27. The method according to any one of the claims, characterized in that, in order to generate audible sound waves (3) and ultrasonic waves (3), corresponding electrical signals are integrated and / or modulated using a modulator (20), and the modulated signals are sent to a MEMS acoustic transducer (2) for conversion.
28. The method according to any one of the claims, characterized in that the measurement signal (21) is emitted at intervals of 30 microseconds to 300 milliseconds, particularly at intervals of 1 microsecond to 100 milliseconds.
29. The method according to any one of the claims, characterized in that the ultrasound (3) is generated using a chirp signal, a sweep signal, and / or a multitone signal within the measurement spectrum and / or broadband spectrum (10).
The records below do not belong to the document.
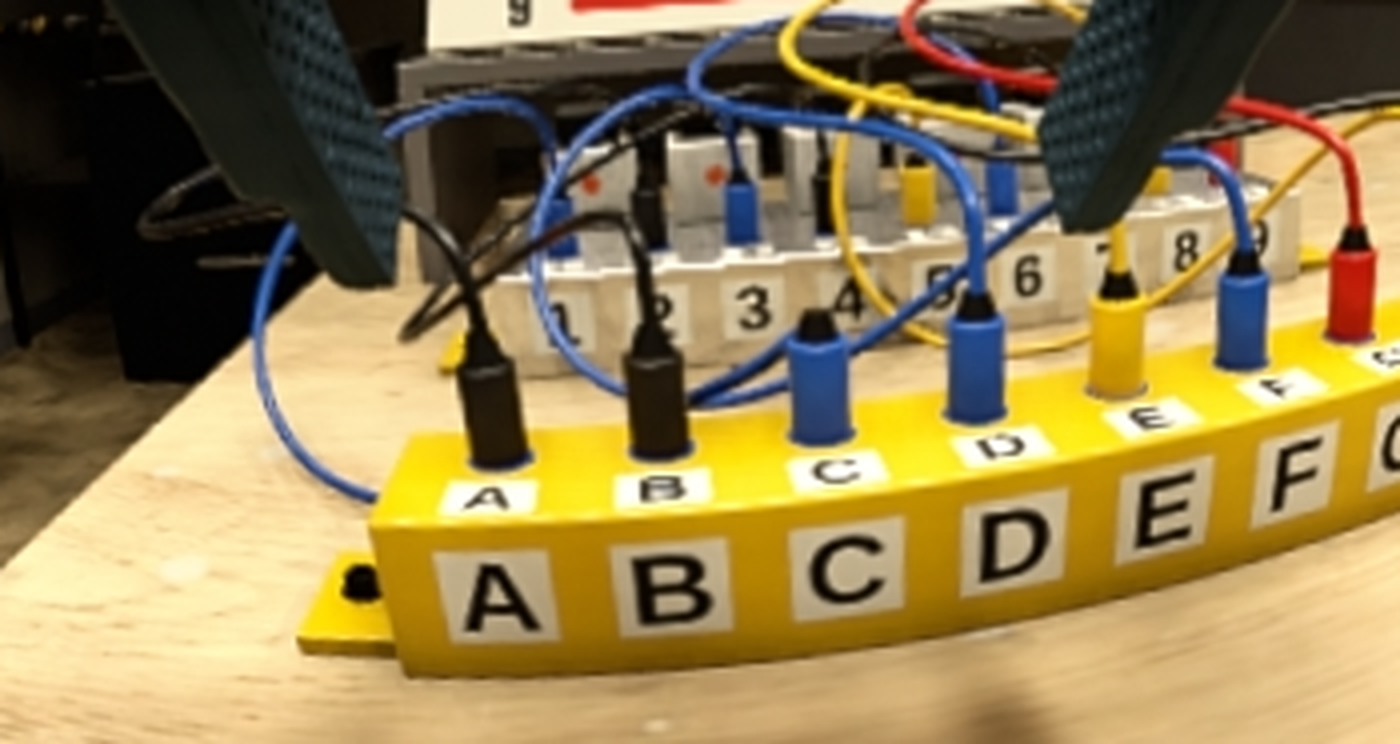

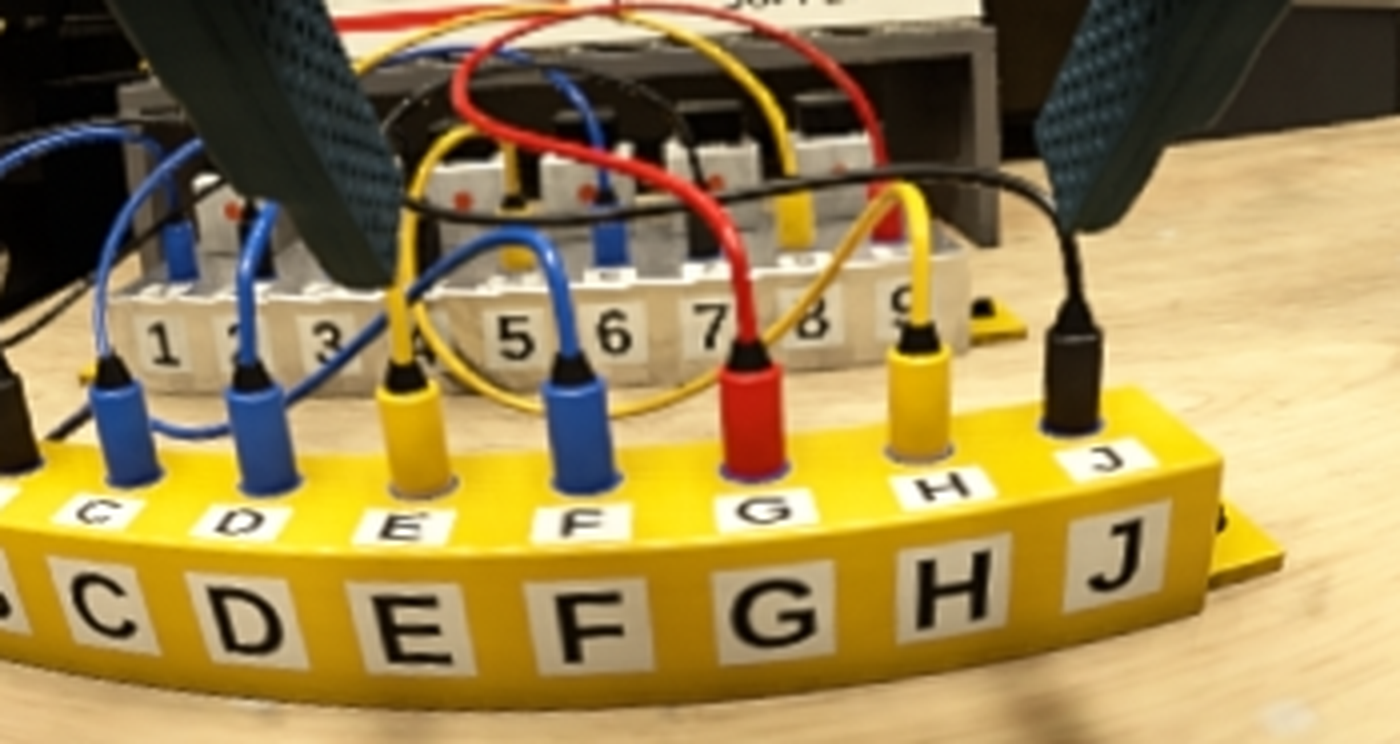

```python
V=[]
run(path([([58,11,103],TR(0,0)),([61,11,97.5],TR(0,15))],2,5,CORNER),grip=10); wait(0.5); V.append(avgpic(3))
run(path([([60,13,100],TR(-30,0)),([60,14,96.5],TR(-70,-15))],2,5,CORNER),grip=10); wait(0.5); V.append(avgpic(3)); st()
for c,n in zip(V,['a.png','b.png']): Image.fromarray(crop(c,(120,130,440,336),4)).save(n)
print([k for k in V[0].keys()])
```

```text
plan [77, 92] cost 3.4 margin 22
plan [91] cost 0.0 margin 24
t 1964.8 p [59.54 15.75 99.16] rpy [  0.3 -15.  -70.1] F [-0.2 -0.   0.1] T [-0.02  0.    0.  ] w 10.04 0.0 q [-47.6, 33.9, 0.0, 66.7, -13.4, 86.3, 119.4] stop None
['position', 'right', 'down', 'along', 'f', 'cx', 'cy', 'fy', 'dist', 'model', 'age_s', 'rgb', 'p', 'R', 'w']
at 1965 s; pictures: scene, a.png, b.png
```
30. The method according to any one of the claims, characterized in that the ultrasound (3) is generated and detected by the same MEMS acoustic transducer (2) in order to determine the aforementioned physical function.
31. The method according to any one of the claims, characterized in that the audible sound wave (3) and the ultrasonic wave (3) are generated using the same MEMS acoustic transducer (2), and it is preferable that the audible sound wave (3) and the ultrasonic wave (3) are generated simultaneously and / or together.
32. The method according to any one of the claims, characterized in that the physical function is evaluated by an algorithm and / or evaluation program, and the algorithm and / or evaluation program is preferably executed by the control unit (4).
33. Use of a particularly broadband MEMS acoustic transducer (2) for a method for determining headphones (1) and / or physical function according to any one of the claims, wherein the MEMS acoustic transducer (2) preferably exhibits at least one feature described in the claim and relating to the MEMS acoustic transducer (2).